Лисаневич встрепенулся;

   — Откуда вам сие известно, сударь?

Тот вздохнул с постным видом:

   — Весь Пятигорск наслышан, увы. Да, позвольте... Как это? Ага, вот: «За девицей Эмили молодёжь, как кобели. У девицы же Надин был их тоже не один...»

Лисаневич заскрипел зубами.

   — Молчите! Я, кажется, возненавижу его...

«Косым броском и мгновенным укусом!» — подумал Некто.

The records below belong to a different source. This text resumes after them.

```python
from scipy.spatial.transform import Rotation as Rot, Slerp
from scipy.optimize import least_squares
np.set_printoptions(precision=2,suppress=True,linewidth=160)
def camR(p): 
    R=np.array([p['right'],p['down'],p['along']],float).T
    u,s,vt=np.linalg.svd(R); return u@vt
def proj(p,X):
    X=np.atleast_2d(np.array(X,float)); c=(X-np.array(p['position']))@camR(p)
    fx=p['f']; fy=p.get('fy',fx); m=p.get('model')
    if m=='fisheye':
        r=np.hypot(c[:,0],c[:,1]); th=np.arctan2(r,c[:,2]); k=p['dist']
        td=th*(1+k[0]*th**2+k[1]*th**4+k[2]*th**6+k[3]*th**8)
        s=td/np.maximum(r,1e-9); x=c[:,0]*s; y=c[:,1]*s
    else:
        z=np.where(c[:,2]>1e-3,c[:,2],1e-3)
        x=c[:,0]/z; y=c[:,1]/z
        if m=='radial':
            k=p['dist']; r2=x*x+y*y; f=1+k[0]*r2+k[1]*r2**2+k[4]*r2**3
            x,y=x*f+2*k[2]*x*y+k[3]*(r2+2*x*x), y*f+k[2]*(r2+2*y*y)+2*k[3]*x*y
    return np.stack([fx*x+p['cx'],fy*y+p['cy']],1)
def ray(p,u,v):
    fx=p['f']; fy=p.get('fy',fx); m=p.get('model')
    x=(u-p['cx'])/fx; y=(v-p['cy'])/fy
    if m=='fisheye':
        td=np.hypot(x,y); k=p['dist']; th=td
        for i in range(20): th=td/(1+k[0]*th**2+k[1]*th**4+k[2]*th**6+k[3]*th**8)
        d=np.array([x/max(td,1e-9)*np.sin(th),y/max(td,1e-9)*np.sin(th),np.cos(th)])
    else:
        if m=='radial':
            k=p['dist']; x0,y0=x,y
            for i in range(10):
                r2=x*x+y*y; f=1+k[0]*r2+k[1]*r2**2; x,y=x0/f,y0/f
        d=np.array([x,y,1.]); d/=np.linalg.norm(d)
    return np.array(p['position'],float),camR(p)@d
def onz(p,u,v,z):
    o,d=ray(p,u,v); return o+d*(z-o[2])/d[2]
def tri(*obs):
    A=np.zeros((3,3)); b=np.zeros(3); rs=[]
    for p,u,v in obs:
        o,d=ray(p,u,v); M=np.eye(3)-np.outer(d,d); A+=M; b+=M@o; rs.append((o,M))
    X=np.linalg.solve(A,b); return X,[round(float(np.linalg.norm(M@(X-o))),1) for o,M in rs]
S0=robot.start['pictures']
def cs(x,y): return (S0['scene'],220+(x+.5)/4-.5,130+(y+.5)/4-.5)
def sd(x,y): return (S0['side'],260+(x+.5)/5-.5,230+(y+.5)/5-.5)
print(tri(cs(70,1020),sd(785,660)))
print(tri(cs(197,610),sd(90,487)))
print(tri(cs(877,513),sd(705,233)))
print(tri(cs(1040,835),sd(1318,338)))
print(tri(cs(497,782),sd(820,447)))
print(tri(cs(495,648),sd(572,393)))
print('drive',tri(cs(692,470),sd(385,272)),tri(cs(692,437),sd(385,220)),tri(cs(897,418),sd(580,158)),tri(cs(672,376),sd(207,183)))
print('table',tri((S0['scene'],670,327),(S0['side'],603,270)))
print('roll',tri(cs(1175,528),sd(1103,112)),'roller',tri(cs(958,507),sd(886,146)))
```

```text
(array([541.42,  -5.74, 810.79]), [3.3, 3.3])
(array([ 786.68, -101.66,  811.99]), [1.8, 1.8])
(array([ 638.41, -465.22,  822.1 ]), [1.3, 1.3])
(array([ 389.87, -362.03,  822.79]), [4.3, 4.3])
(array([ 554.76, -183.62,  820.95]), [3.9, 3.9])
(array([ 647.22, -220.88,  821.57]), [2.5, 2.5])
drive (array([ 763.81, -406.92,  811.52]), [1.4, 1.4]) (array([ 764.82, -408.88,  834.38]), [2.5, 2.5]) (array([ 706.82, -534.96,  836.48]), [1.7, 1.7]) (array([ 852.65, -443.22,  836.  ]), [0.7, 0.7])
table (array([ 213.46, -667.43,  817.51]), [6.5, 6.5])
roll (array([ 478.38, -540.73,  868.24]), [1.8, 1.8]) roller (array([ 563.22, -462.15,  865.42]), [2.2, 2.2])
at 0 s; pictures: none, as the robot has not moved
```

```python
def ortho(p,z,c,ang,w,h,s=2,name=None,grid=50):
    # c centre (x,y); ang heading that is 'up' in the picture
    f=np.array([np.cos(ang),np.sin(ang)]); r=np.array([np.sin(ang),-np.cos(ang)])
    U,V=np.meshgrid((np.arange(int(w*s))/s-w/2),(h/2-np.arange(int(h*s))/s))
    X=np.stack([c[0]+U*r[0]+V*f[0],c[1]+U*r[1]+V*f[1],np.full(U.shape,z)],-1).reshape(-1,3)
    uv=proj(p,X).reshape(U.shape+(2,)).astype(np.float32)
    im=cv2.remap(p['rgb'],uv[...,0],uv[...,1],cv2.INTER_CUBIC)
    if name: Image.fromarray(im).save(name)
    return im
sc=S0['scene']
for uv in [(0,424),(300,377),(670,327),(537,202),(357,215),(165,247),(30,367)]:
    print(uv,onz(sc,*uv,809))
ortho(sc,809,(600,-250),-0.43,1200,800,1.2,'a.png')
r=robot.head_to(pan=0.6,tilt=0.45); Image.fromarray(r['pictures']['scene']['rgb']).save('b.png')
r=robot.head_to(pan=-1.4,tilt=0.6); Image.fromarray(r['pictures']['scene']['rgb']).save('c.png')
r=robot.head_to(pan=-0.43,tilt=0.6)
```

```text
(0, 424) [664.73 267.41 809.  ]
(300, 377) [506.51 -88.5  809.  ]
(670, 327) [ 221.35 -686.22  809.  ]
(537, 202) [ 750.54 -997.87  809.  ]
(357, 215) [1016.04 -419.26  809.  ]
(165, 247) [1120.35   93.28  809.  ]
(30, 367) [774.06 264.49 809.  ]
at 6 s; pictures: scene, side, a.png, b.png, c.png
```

Придвинулся ближе, задышал в самое ухо:

   — Честь обязывает... Я, как благородный человек, готов передать ему ваш вызов. Решайтесь, мой друг!

Лисаневич внезапно отодвинулся и внимательно посмотрел ему прямо в лицо.

   — Не знаю, кто вы, милостивый государь, и знать не хочу. Но чтобы я поднял руку на такого человека, как Лермонтов?! Да за кого вы меня принимаете?

Глядя ему в спину. Некто подумал с презрением и злобой; «У-у, чистоплюй! Другого сыщем».

Тем же вечером в уютной гостиной Верзилиных, обитой палевым ситцем в цветочках, который сходился посередине потолка розеткой, а оттуда спускалась люстра с восковыми свечами, на узком диване вдоль стены сидели рядышком Лермонтов и Лисаневич, от души веселясь тем, что Лермонтов свёл выразительность шаржа на Мартынова к одной волнистой линии. На Лермонтова напал всплеск открытости, добродушия и болтания, свалившихся ниоткуда. Должно быть, просто от ощущения собственной молодости.

   — Вы умеете смеяться? — с удивлением сказала Эмилия, впрочем не спрашивая, а утверждая.

Странные слова в доме, переполненном молодёжью, где шутки раздавались с утра до вечера.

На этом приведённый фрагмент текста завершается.